Una partecipazione superiore a quella prevista nel clima sospeso del dopo lockdown e più di venti interventi hanno reso l’assemblea cittadina convocata da Potere al Popolo un appuntamento significativo.
Evocando la “Città pubblica” come discrimine e come visione, Potere al Popolo ha chiamato al confronto personalità e realtà sociali e politiche attive per cominciare a chiarire i contenuti di una alternativa per una città che molti indicano in declino, devastata socialmente e urbanisticamente ed in cui l’emergenza Covid 19 sta lasciando segni pesanti nei settori popolari già impoveriti da tempo.
Già la scelta del luogo dove tenere l’assemblea – l’occupazione abitativa di via delle Province – indica una scelta di campo e di priorità rispetto alle location salottiere nelle quali continua a trastullarsi “la sinistra” romana.
Negli interventi si sono alternati le attiviste e gli attivisti di Potere al Popolo e le realtà invitate. E ne è venuto fuori un quadro concreto di esperienze sociali sul campo – anche durante le lunghe settimane di clausura – e di necessaria proiezione politica dei conflitti e dei momenti di resistenza e autorganizzazione sociale.
Periferie, questione abitativa, devastazioni ambientali, lavoro povero, il ripristino e la centralità della sanità pubblica, lo stop alle privatizzazioni, sia quelle padronali sia quelle soft , ma altrettanto devastanti e disgreganti del cosiddetto “terzo settore” o privato sociale nel quale si sta infognando anche tanta “compagneria”, l’ipoteca insopportabile del debito comunale e del patto di stabilità, hanno cominciato a non sembrare più la lista della spesa o elenco di doglianze, ma il corpo delle contraddizioni di un’area metropolitana che nei decenni è stata consegnata totalmente nelle mani degli interessi privati, annullando proprio quella “città pubblica” che dovrebbe invece rappresentare le priorità sociali, la visione della città, la dislocazione delle risorse e degli investimenti nel segno degli interessi collettivi.
E proprio il tema e la dichiarazione di principio sulla città pubblica è stato apprezzato dagli interlocutori intervenuti nell’assemblea – dall’urbanista Berdini a Stefano Fassina, dall’Usb agli economisti di Coniare Rivolta, dai lavoratori Aec al comitato per l’Acqua Pubblica, dai partiti aderenti al coordinamento delle sinistre d’opposizione e ad associazioni come “Nonna Roma”.

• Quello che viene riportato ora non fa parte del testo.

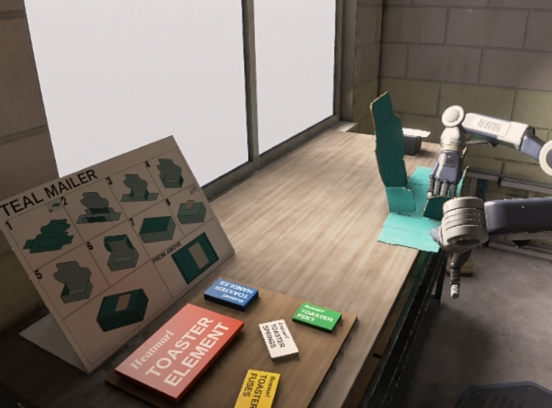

Inutile negare che molti degli interventi abbiano semplificato questo confronto già in termini di ricadute elettorali per le comunali del prossimo anno a Roma.
E questo è stato, rimane e sarà una delle differenze che restano con l’impianto e il percorso avviato da Potere al Popolo, che in diversi interventi ha sottolineato come oggi la “sinistra” sia invisa nelle periferie. Un nodo questo non eludibile.
La destra punta apertamente a strumentalizzare il disagio sociale nelle periferie – ma anche a diventare il nuovo referente dei poteri forti – per tornare al governo di Roma dove, è bene ricordarlo, ha fatto danni inenarrabili e spianato definitivamente la strada al malaffare, meritandosi la definizione di “destra de panza e de governo”.
Il M5S, che pure aveva capitalizzato politicamente il disagio delle periferie, è venuto meno clamorosamente alle aspettative suscitate ed oggi è in piena crisi liberando spazi contendibili sul piano della rappresentanza sociale e politica.
Il Pd e il mondo a lui collaterale – da Sinistra italiana all’associazionismo del terzo settore fino a settori di “compagneria” in piena caduta di difese immunitarie – punta a tornare ad essere il riferimento dei poteri forti e interessi privati che agiscono sulla Capitale, per ripristinare la sua funzione di “partito-sistema” rivelatosi decisivo nell’interdizione e lo smantellamento della città pubblica.
Sulla base delle esperienze accumulate in questi mesi sul piano sociale ma anche sul piano politico come la riuscita partecipazione alle elezioni suppletive al collegio di Roma 1 e la campagna per la sanità pubblica, con l’assemblea del 1 luglio Potere al Popolo ha fatto capire chiaramente che su Roma sarà in campo nel costruire un percorso indipendente ma aperto al confronto e convergenze nella costruzione di una alternativa popolare agli scenari esistenti, ma proprio a partire dalla rottura delle compatibilità. La “città pubblica”, appunto, è una affermazione di principio ma anche un programma di rottura con gli interessi e la narrazione dominante.